I am having 56 likert scaled items for IV and 28 likert scaled items for dv. As to fulfill the assumption for EFA, outliers and linearity need to be checked. Can anyone tells me what method/analysis is the best for identifying outliers and linearity? For outliers, can I use Z-scores?
1 Answer
EFA is closely related with principal components analysis (PCA), so some observations about outlier detection in that setting may be relevant to you. Indeed, it is possible to perform a form of factor analysis using PCA
One way to quantify outlyingness in PCA is a measure called the orthogonal distance, which is the distanceof the observations to the PCA subspace. This is defined as
$\mbox{OD}(\pmb x_i,\pmb t^*,\pmb P_q^*)=||\pmb x_i-\pmb t^*-(\pmb x_i-\pmb t^*)\pmb P_q^*(\pmb P_q^*)'||$,
where here $\pmb t^*$ is the estimated center, and \pmb P_q^* are the first $q$ most important of the estimated PCA loadings. A number of robust PCA methods output these distances. For examples, see:
ROBPCA: This can be performed using the PcaHubert function in the R package rrcov, or in Matlab with the LIBRA toolbox.
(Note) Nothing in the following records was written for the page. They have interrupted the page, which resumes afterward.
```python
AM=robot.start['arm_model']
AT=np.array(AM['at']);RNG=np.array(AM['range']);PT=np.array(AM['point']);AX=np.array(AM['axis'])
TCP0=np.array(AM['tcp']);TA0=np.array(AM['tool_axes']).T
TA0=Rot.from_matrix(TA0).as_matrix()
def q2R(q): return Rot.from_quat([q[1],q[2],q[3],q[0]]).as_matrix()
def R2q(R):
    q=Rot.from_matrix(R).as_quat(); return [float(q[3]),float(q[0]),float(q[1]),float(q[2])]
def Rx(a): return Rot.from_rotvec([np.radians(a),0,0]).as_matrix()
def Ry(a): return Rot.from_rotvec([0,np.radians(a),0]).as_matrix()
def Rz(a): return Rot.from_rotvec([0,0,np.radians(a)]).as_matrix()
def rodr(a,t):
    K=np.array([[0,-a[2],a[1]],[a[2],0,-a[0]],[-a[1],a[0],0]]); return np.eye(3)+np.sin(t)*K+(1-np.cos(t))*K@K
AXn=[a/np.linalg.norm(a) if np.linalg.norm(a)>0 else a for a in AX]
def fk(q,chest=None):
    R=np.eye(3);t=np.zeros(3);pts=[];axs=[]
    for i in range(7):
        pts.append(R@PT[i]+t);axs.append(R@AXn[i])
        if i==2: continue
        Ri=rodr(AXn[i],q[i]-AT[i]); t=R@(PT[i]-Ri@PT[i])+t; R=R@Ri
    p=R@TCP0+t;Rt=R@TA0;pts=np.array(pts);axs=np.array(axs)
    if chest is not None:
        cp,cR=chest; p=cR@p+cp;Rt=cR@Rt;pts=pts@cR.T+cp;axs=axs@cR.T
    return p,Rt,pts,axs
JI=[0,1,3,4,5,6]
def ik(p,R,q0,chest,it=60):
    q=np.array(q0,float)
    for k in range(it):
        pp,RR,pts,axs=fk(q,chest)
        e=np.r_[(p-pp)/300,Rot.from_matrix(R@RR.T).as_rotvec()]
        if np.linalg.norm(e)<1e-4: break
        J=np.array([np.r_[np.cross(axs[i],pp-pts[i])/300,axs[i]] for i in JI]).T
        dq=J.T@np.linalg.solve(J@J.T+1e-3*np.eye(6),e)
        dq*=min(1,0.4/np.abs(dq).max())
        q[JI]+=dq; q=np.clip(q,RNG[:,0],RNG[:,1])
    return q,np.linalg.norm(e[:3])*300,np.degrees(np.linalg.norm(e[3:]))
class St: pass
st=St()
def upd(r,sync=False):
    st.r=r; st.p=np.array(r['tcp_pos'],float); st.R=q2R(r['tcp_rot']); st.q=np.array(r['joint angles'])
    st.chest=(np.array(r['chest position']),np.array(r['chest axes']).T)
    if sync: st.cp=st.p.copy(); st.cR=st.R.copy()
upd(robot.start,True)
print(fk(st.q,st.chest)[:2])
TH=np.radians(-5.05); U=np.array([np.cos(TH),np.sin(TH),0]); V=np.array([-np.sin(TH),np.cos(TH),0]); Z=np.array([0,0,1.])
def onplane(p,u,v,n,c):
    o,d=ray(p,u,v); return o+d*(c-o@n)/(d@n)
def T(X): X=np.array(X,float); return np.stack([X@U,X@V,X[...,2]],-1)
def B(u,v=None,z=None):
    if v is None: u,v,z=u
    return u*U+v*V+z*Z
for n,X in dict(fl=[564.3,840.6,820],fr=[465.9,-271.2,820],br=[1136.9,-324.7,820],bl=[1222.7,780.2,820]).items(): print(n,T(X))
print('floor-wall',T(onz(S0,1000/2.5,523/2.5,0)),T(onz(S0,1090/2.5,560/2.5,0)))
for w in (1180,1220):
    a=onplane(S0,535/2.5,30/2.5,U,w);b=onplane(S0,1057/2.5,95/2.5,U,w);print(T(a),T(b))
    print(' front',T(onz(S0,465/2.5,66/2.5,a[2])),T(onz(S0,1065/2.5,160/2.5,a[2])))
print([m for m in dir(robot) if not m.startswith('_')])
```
Using R, if you fit a ROBPCA model, you can type plot(model)
and you will get an outlier plot
FastHCS: This method is implemented for R as FastHCS.
You can produce an outlier plot for this method by training model
and then executing the following code:
plot(model\$rew.fit\$sd, model\$rew.fit\$od)
abline(h = model\$rew.fit\$cutoff.od )
abline(v = model\$rew.fit\$cutoff.sd )
The papers corresponding to both of the robust PCA methods provide some insight into how to interpret the outlier detection results. These outliers should likely also be important outliers for EFA.